The premium pricing reflects not only the building’s high occupancy but also its amenity-rich environment and design-forward approach to office interiors.

One of the building’s most distinctive features is The Meeting Galleries, an 11,000-square-foot amenities complex designed to serve as a hub for corporate gatherings, client events, and employee collaboration. Comprising four distinct meeting spaces, the complex includes a “Town Hall” lounge outfitted with design cues reminiscent of luxury train travel in the 1930s. According to the information contained in The New York Post report, every detail—from the seating to the murals and artworks—was selected to evoke a sense of timeless sophistication while catering to the needs of modern tenants.

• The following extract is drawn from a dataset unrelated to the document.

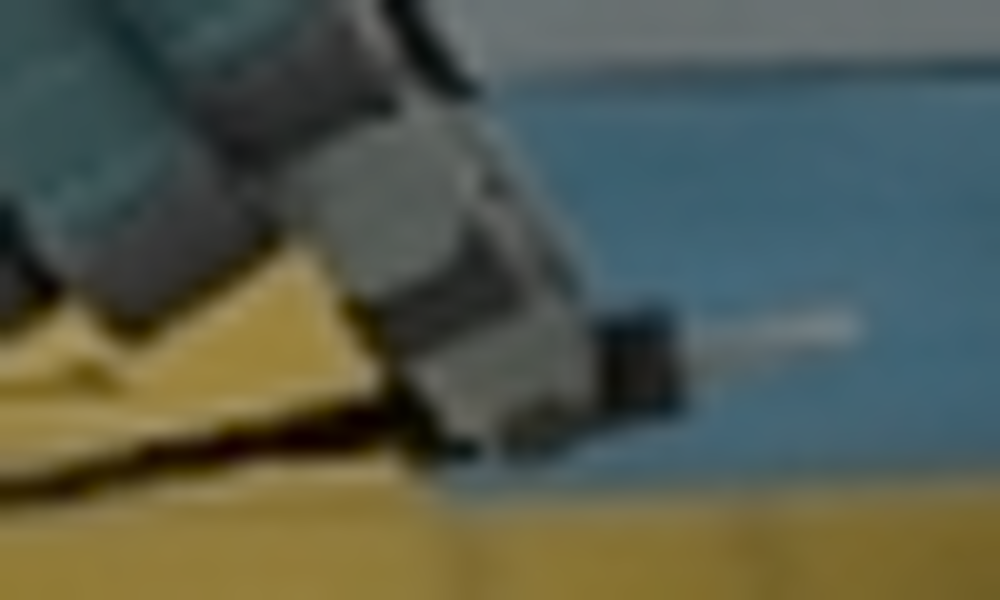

These shared spaces have proven to be a strong draw for prospective tenants, many of whom now prioritize flexible, high-quality meeting environments as part of their leasing decisions.

10 Grand Central’s success stands out in a Manhattan office market still facing high vacancy rates in the wake of pandemic-driven workplace changes. The property’s transformation underscores the role that targeted capital investment, rebranding, and amenity curation can play in repositioning older assets to compete with new construction.

As The New York Post report highlighted, the reimagining of the building’s identity—coupled with visible physical improvements—has not only changed perceptions but also delivered measurable returns in terms of occupancy, rent growth, and tenant retention.

In many ways, the building’s trajectory mirrors broader trends in the New York City office sector, where high-quality, well-located properties with robust amenity packages continue to outperform. For landlords, the lesson from 10 Grand Central’s resurgence is clear: tenants are willing to pay a premium for space that combines prime location, distinctive design, and functional amenities that support both productivity and workplace culture.

As Marx Realty settles into its new headquarters within the same building, the decision to vacate space for an expanding tenant signals a level of landlord confidence that few Midtown properties can currently match. In a market still defined by uncertainty, 10 Grand Central’s near-full occupancy and rapid rent escalation offer a compelling case study in how to reposition an asset for long-term success.